The Dobby-Doctor proves himself very much the Tenth incarnation of the Time Lord by acting as smug as we'd come to expect from the Tennant years. And then, as the ridiculous plan starts to work, the Doctor is restored to normal appearing like some kind of Messiah. Magically (or maybe because it served no purpose anymore so why bother spending time on continuity) the bird cage vanishes into thin air. Even more magically, the psychic energy of the people enables the Doctor to fly.

Because it just does, alright?

Oh yes, and the Doctor also now appears to be immune to laser fire. Like he's God.

The Tenth Doctor was clearly RTD's vision of how he would be as the character. If one episode highlights just how much he thought of himself as the saviour of Doctor Who then this would be it.


The characterisation of the Master also brings the Series Three finale down.
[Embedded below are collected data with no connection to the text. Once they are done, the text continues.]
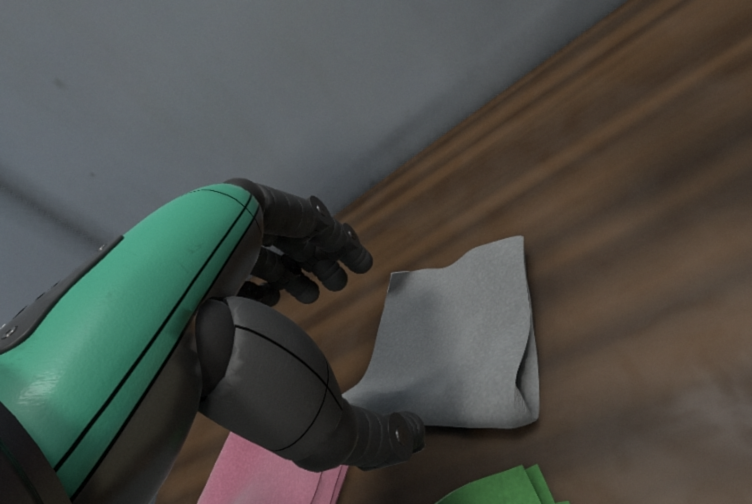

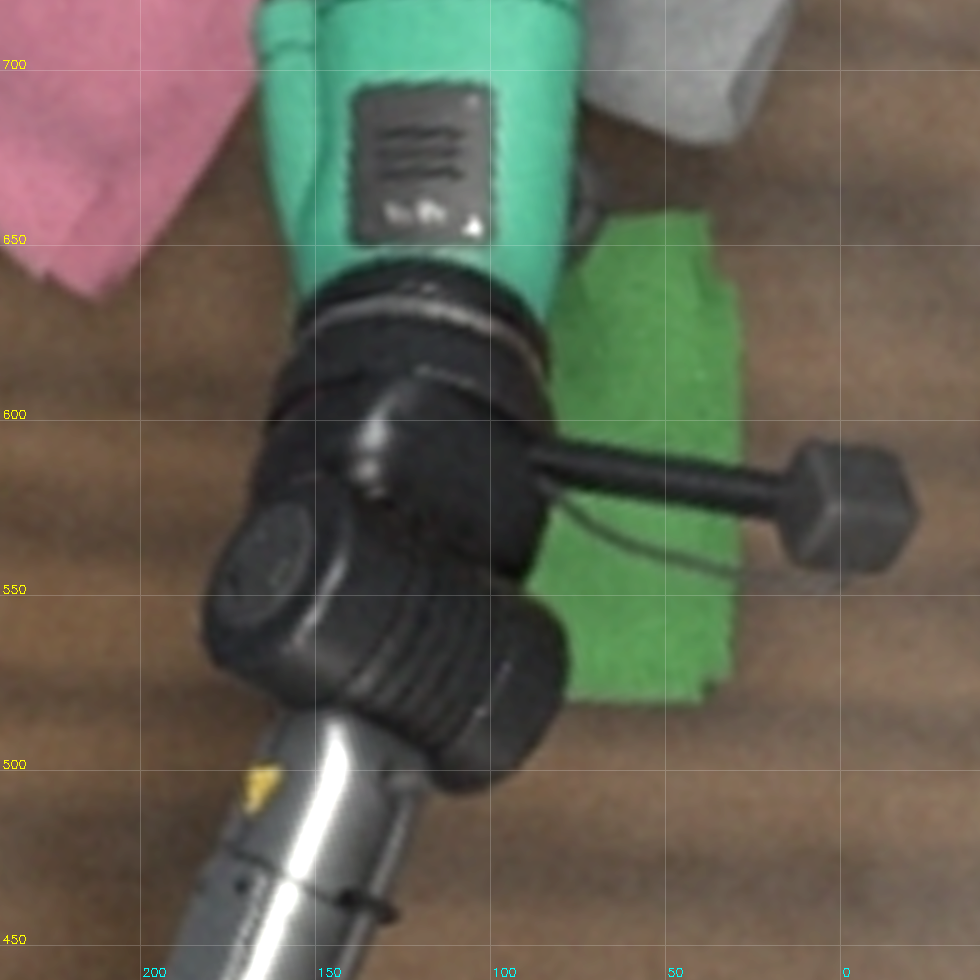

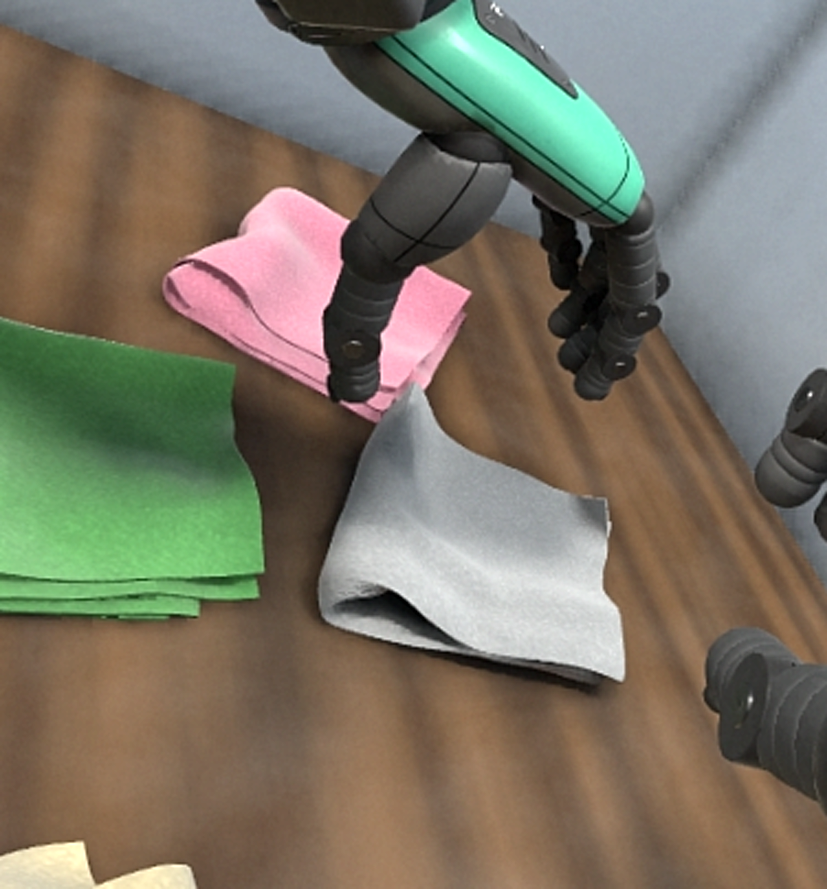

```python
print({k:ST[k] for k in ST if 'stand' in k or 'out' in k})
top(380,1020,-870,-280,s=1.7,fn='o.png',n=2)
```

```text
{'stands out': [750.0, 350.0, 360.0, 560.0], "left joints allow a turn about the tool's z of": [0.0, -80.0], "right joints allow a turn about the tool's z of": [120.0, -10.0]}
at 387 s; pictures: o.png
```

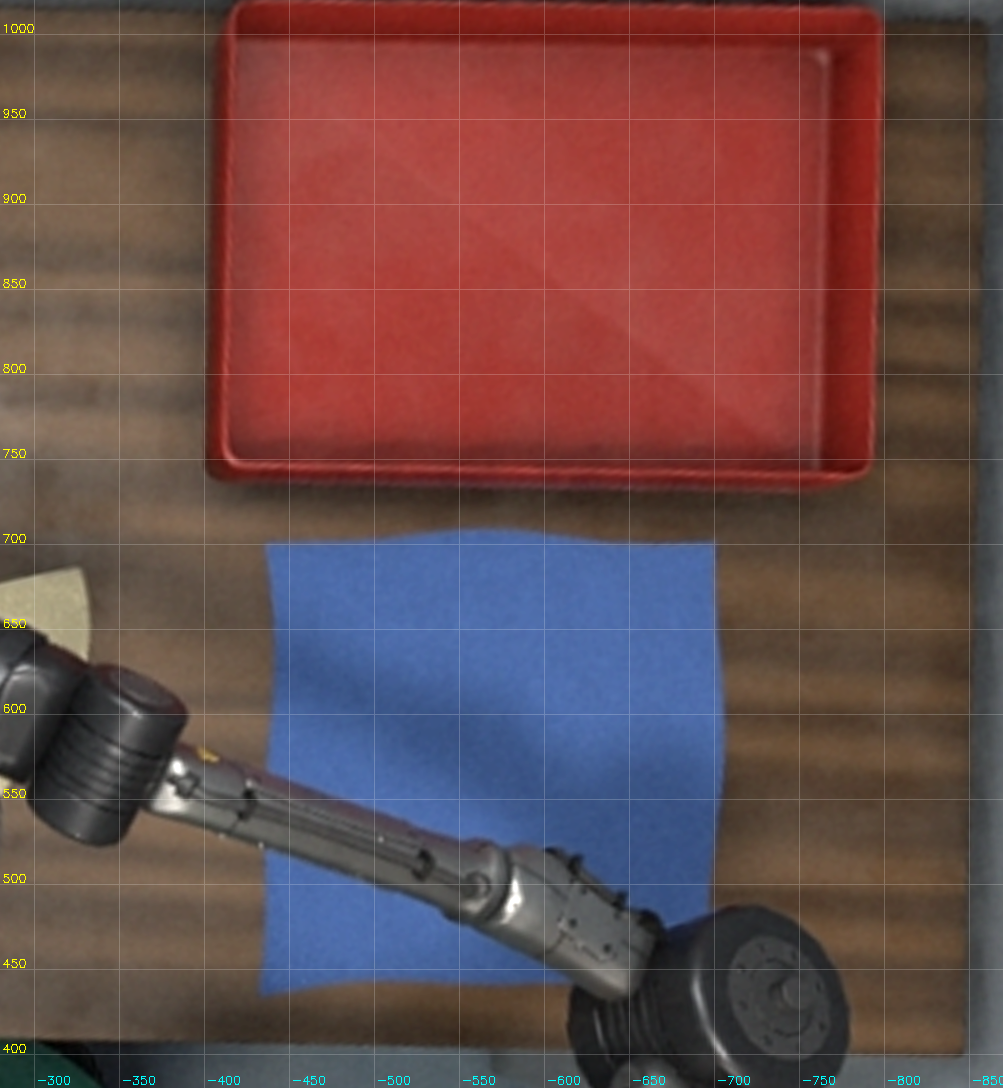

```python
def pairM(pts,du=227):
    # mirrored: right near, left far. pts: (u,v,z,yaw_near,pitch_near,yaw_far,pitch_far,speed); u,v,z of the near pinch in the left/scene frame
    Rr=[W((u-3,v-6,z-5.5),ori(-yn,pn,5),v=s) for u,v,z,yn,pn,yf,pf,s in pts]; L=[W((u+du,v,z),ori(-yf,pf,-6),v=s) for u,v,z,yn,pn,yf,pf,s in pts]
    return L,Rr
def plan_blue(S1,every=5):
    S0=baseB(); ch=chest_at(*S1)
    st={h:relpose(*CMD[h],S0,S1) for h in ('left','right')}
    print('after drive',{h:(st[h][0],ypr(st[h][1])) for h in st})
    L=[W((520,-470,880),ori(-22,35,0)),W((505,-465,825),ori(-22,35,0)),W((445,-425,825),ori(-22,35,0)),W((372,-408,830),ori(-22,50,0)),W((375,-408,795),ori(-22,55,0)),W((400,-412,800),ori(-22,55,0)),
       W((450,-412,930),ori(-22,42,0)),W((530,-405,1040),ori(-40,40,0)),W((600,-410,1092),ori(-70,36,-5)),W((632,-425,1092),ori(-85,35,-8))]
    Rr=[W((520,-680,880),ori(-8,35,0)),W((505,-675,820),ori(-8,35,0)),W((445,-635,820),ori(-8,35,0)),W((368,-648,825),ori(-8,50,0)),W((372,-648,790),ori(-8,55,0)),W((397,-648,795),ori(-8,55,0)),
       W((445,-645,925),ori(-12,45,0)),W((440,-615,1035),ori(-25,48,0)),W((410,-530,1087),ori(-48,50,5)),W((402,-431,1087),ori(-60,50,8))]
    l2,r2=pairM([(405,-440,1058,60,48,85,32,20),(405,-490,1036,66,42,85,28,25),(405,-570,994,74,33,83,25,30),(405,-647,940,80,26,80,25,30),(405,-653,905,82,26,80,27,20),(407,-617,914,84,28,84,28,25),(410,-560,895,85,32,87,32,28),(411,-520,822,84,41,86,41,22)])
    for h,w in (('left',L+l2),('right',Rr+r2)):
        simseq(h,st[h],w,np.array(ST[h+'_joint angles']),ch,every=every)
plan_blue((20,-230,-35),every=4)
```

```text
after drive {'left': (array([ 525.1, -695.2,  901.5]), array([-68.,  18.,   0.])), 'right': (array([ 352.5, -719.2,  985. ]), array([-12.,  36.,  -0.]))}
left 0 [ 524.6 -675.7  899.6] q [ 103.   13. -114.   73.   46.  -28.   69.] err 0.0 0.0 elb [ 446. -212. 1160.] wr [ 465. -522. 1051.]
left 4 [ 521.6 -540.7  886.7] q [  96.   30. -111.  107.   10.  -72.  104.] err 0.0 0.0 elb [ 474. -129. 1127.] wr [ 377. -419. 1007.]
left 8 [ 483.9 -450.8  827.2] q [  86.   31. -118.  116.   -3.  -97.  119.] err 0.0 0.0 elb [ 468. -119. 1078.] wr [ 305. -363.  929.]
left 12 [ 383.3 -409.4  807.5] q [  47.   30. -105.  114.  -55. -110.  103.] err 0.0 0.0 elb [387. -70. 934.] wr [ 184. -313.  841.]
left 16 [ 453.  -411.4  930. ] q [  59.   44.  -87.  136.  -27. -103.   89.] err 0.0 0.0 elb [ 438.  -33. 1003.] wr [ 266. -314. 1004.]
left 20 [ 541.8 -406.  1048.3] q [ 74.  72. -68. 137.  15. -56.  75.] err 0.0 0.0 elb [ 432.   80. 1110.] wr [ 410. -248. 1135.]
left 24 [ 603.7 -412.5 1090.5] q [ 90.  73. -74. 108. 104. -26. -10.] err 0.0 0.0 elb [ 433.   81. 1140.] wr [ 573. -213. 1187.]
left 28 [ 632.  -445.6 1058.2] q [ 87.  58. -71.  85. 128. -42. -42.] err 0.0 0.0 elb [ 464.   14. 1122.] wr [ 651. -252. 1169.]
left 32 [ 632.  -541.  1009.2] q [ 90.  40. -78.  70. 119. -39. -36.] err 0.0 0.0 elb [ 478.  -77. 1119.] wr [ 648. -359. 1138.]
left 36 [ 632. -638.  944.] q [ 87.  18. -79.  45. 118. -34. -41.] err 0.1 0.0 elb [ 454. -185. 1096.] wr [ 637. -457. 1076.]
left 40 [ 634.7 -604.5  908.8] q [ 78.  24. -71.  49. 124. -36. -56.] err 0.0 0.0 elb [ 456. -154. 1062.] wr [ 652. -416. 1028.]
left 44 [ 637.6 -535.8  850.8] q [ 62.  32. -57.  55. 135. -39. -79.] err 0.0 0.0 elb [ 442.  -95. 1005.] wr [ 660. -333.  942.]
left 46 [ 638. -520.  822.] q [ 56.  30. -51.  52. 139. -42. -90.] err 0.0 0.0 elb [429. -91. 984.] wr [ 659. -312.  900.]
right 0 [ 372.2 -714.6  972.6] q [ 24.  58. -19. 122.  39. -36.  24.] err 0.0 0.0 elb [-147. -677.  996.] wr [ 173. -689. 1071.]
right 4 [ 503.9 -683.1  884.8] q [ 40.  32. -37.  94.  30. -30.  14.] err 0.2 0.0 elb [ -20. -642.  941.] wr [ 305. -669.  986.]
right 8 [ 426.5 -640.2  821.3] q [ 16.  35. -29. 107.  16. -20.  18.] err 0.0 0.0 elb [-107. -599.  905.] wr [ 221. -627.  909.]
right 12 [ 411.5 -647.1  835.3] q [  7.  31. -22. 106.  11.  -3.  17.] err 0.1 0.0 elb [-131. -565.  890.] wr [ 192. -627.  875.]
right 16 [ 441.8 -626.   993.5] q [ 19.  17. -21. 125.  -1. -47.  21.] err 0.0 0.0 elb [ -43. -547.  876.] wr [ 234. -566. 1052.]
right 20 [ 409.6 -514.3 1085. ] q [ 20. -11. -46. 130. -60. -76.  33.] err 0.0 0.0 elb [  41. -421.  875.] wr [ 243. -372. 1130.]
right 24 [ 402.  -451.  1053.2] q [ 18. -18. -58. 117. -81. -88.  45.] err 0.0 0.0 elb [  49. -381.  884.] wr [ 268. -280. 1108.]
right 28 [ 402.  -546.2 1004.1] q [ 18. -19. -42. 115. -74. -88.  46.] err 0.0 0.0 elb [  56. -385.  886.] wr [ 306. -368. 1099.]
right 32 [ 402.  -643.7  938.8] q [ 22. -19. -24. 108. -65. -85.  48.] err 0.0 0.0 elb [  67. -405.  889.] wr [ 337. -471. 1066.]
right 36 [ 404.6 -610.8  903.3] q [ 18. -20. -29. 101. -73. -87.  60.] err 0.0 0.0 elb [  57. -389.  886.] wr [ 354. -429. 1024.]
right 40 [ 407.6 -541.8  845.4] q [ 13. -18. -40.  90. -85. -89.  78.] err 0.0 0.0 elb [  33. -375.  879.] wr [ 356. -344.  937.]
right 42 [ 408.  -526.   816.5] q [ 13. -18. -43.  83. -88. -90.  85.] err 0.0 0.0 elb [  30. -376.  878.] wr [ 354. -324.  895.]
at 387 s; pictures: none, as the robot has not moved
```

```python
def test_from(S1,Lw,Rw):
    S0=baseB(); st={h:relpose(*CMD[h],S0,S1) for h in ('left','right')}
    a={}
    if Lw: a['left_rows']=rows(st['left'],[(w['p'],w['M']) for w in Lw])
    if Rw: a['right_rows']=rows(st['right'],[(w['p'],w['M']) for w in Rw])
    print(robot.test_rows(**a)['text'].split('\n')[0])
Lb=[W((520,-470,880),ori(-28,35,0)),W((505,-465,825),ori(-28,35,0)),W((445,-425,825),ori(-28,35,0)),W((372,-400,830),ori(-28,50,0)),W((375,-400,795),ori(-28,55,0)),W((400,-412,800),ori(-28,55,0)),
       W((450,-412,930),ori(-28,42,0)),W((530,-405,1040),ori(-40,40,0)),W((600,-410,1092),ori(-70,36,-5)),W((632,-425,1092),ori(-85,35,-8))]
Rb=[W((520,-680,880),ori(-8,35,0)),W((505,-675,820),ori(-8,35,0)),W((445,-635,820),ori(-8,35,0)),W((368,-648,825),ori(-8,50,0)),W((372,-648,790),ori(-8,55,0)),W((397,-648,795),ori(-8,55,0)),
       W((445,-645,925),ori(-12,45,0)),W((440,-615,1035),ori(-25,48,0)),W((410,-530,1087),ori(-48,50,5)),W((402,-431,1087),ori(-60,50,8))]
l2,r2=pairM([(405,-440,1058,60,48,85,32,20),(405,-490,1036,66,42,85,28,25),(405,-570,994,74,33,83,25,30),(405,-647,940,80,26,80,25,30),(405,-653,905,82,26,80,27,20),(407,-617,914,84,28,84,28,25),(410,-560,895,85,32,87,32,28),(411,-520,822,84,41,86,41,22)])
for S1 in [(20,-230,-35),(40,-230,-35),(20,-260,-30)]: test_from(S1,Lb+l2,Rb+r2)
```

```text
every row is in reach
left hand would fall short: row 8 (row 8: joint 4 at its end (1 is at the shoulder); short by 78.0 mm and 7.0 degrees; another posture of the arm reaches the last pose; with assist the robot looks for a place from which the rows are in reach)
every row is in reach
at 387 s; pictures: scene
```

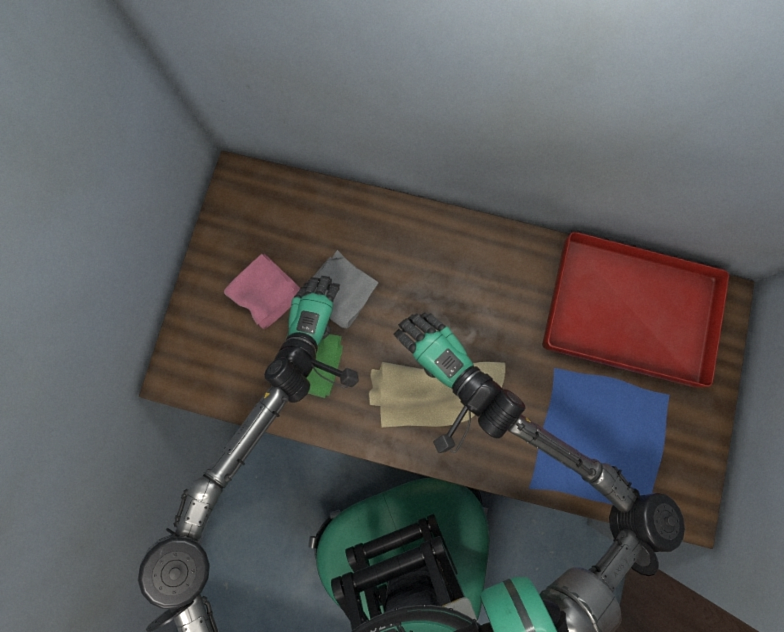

After having someone of the caliber of Derek Jacobi portray the character in the prequel, Utopia, we are given the OTT John Simm for the main event. The Master has always been shown as psychotic but sophisticated at the same time. He is Moriarty to the Doctor's Holmes. RTD threw all that out of the window and gave us a Master who was as camp and pantomime as can be. A Master who kept the Doctor in a tent, danced to the Scissor Sisters and was basically an extraterrestrial version of the worst kind of James Bond villain.

Then there's the year that never was cop-out, followed by the ending monologue with the whole Captain Jack is the Face of Boe nonsense. This really is the sour cherry on top of the shit sundae. RTD just can't help himself, can he?

Last of the Time Lords may well be the lowest point in Doctor Who history, but Series Four began to turn things around. The reintroduction of Catherine Tate as Donna Noble brought out the best in the Tenth Doctor, and possibly as she wasn't a young girl besotted with the Time Lord it also helped curtail RTD's sexual fantasy storylines, in the most part. I say in the most part as he couldn't help himself but bring back Rose! (Don't get me started on her) Yet even then her storyline made a lot more coherent sense than Last of the Time Lords. The Series Three finale was full of inconsistencies, it was poorly written, and worst of all, it featured the Doctor portrayed as a God. Resurrected through belief into a flying, immortal, forgiver of sins.

Although had he watched Last of the Time Lords I doubt he'd forgive this cardinal sin of an episode.